Formato: Online Artículo Texto
Lenguaje:English
Publicado: Oxford University Press 2014
Materias:
Acceso en línea:https://www.ncbi.nlm.nih.gov/pmc/articles/PMC4005644/
https://www.ncbi.nlm.nih.gov/pubmed/24510188
http://dx.doi.org/10.1093/nar/gku131
Descripción
Sumario:ADP-ribosyltransferases (ARTs) are important enzymes that regulate the genotoxic stress response and the maintenance of genome integrity. ARTD1 (PARP1) and ARTD2 (PARP2) are homologous proteins that modify themselves and target proteins by the addition of mono- and poly-ADP-ribose (PAR) moieties. Both enzymes have been described to be involved in the genotoxic stress response.

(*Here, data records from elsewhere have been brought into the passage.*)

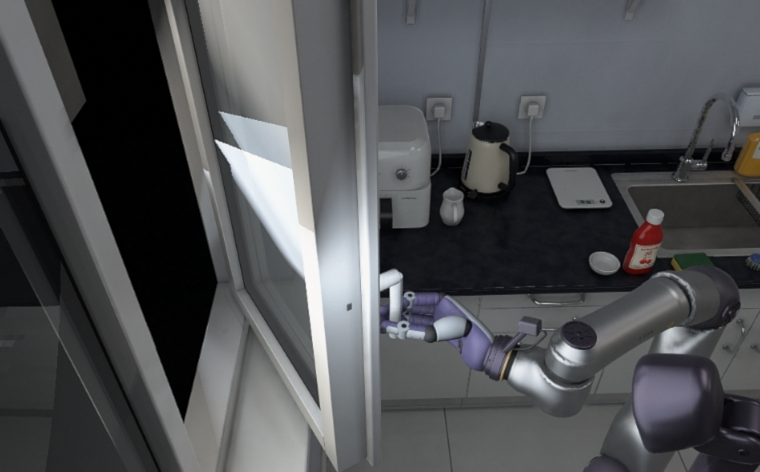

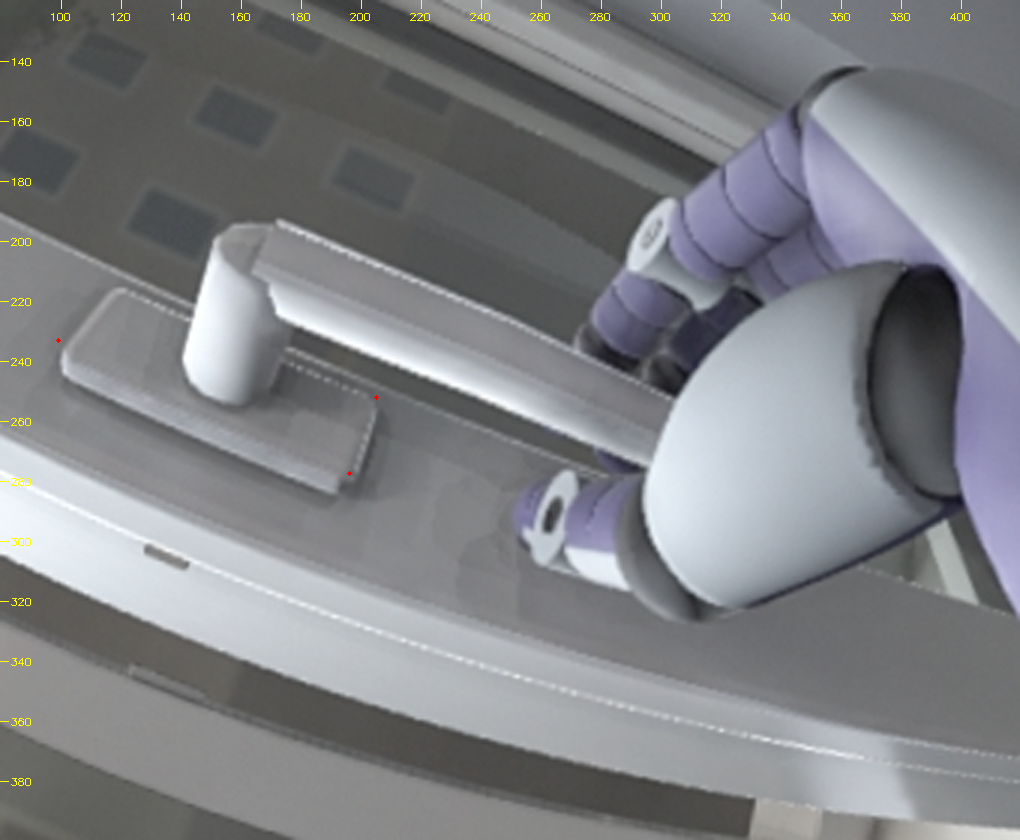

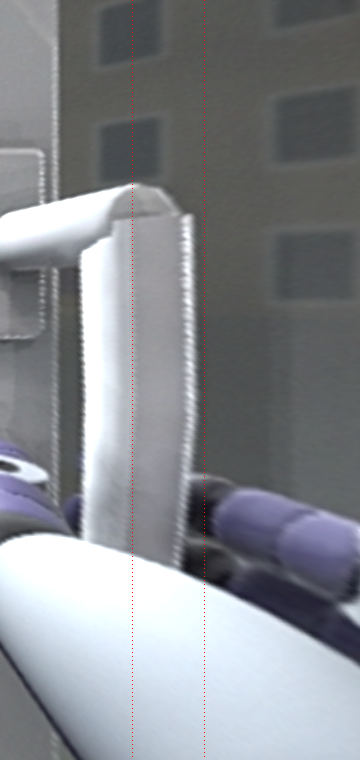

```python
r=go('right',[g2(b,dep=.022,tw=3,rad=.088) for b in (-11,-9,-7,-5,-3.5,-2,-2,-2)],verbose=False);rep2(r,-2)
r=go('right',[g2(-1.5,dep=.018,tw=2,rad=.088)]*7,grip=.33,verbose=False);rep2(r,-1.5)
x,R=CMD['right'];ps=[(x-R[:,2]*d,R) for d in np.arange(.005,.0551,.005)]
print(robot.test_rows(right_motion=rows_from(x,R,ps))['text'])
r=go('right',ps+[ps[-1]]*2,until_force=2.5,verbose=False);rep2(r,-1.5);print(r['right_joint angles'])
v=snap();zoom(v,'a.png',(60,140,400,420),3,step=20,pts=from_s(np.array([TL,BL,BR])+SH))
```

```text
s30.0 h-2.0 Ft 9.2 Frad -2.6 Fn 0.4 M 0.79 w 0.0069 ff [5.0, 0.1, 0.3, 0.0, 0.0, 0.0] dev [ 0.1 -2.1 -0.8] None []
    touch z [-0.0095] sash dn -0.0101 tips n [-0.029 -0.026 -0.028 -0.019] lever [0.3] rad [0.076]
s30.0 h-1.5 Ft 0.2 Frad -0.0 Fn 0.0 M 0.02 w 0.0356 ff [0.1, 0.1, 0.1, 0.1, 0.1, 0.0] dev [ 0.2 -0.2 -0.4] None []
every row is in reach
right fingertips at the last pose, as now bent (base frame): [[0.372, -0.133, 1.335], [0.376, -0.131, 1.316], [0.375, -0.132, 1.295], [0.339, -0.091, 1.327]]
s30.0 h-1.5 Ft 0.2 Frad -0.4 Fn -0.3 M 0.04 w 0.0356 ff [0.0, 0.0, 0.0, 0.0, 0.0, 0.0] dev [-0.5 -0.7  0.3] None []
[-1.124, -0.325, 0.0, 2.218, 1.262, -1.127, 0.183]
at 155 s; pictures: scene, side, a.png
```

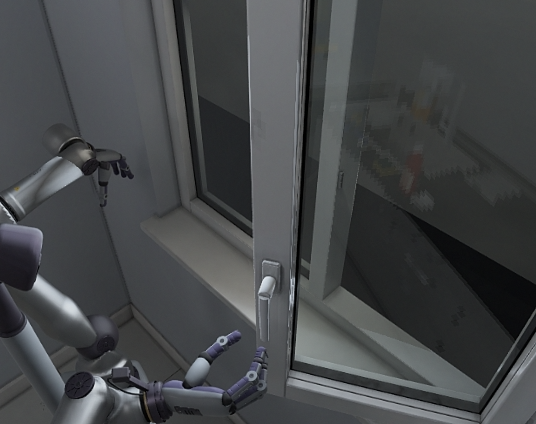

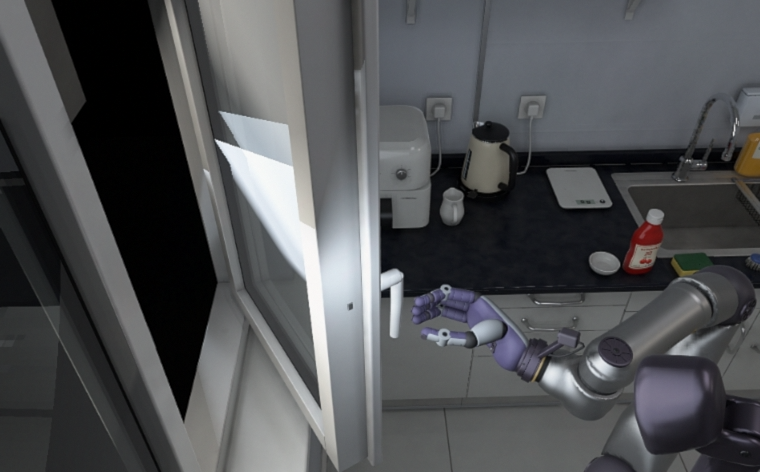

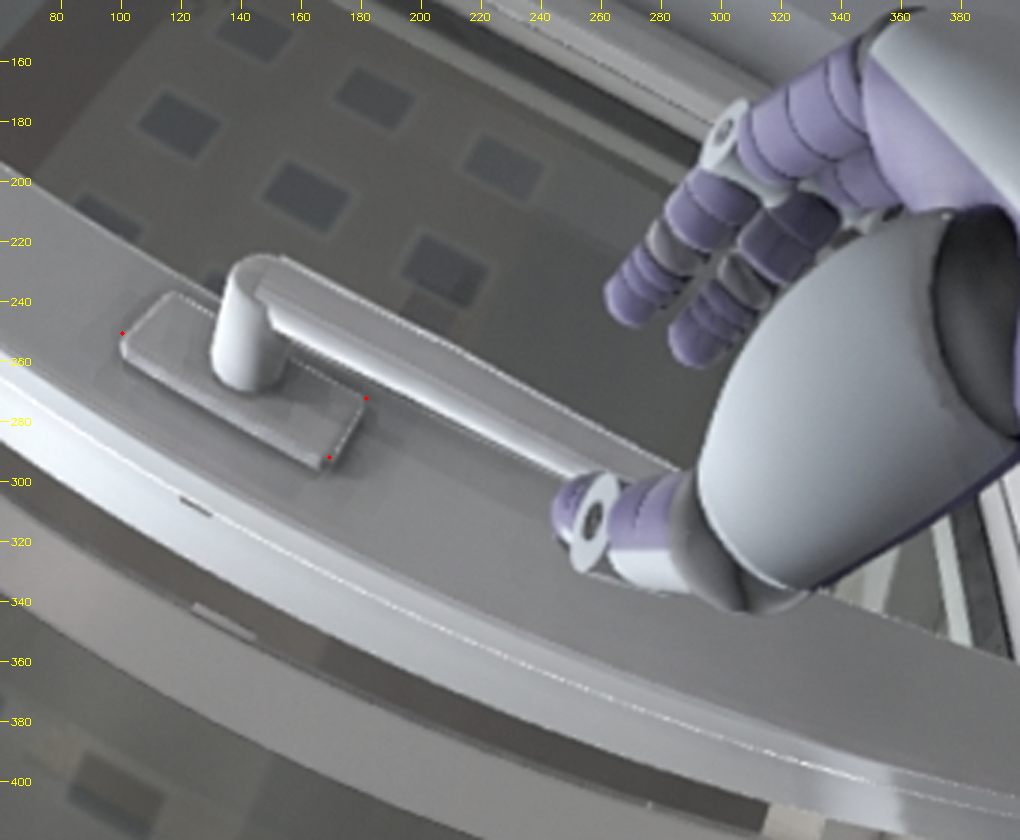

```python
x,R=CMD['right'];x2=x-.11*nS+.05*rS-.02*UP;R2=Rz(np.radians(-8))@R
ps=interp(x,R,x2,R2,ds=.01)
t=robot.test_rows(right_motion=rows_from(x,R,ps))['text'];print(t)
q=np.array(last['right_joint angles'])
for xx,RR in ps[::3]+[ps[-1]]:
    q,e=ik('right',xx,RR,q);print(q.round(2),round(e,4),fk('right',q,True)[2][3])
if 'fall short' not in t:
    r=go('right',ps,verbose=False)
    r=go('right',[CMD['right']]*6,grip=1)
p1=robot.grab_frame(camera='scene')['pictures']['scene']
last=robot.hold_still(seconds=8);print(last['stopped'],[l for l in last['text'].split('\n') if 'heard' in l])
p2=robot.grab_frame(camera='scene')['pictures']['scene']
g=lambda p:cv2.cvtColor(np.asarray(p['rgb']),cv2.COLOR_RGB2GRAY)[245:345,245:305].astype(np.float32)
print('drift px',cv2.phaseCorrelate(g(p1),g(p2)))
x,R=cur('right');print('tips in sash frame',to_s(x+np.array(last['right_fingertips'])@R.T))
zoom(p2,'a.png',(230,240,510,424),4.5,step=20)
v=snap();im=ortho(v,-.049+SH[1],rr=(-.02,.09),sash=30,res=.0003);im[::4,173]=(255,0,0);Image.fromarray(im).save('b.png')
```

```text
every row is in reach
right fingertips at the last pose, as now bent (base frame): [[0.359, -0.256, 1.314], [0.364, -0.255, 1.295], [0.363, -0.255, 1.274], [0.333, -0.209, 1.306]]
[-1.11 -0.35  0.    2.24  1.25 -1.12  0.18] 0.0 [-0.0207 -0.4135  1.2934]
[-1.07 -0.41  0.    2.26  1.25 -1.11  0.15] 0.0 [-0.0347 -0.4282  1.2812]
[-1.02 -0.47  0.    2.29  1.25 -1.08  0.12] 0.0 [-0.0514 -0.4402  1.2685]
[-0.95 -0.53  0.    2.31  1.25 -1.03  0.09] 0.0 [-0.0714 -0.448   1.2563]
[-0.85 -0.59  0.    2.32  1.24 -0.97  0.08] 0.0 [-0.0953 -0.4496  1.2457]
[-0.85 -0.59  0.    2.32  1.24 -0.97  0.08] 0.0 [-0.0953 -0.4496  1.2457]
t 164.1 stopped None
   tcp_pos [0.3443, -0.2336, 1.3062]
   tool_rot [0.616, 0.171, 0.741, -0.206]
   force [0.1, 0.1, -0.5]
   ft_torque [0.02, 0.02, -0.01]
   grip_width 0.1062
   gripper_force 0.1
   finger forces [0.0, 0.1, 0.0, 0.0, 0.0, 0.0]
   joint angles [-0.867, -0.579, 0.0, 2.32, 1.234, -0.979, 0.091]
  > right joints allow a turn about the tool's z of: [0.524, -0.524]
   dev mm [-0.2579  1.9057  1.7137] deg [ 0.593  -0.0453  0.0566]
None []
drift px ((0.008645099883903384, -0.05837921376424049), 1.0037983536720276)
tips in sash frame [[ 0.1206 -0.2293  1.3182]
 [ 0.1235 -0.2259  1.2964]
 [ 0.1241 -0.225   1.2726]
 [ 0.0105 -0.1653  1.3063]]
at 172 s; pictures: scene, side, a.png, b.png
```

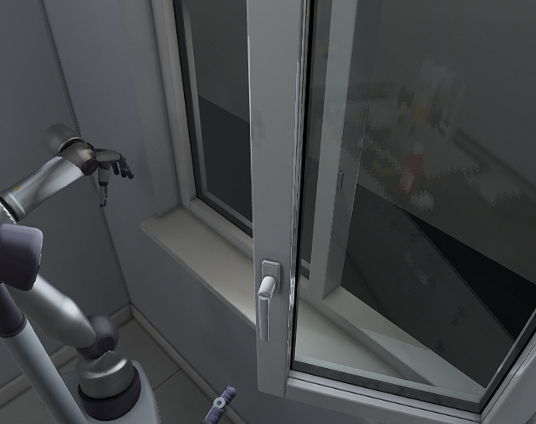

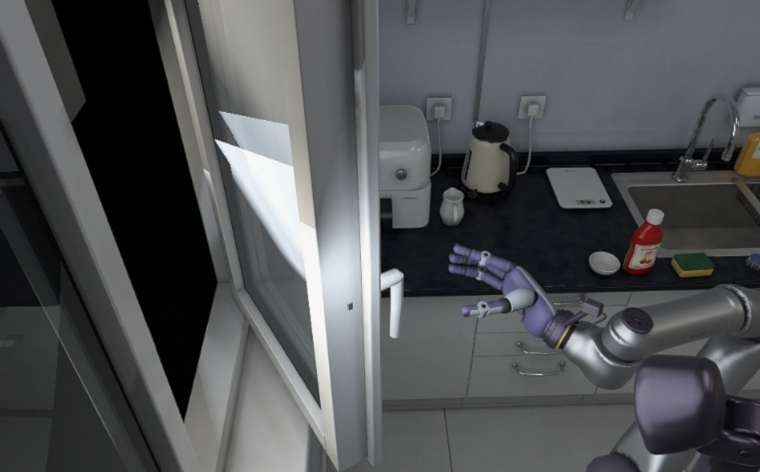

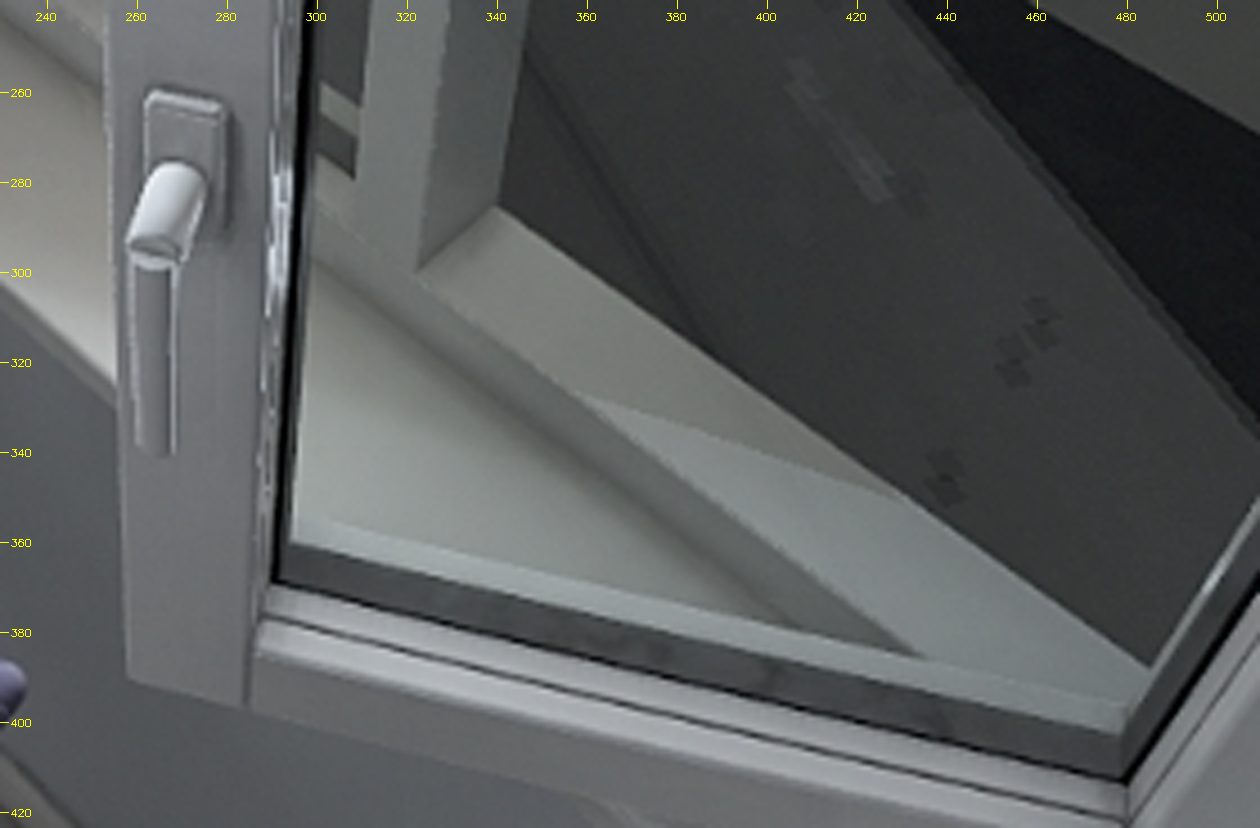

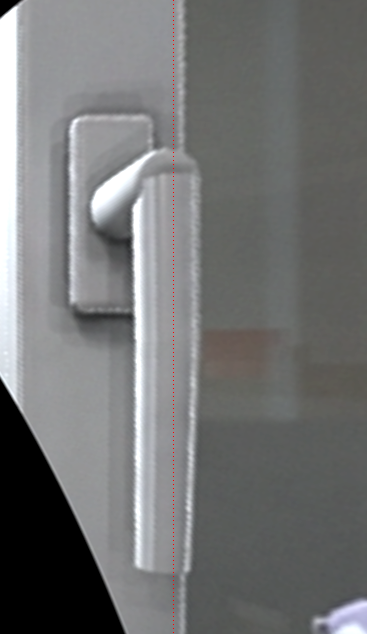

Here, we characterize cellular PAR formation on hydrogen peroxide (H(2)O(2)) or N-methyl-N′-methyl-nitro-N-nitrosoguanidine (MNNG) stress, in combination with application of the RNA polymerase I inhibitor Actinomycin D (ActD), known to cause accumulation of short RNA polymerase I-dependent rRNA transcripts. Intriguingly, co-treatment with ActD substantially increased H(2)O(2)- or MNNG-induced PAR formation. In cells, this enhancement was predominantly mediated by ARTD2 and not ARTD1. In vitro experiments confirmed that ARTD2 is strongly activated by RNA and that the N-terminal SAP domain is important for the binding to RNA. Thus, our findings identify a new activator of ARTD2-dependent ADP-ribosylation, which has important implications for the future analysis of the biological role of ARTD2 in the nucleus.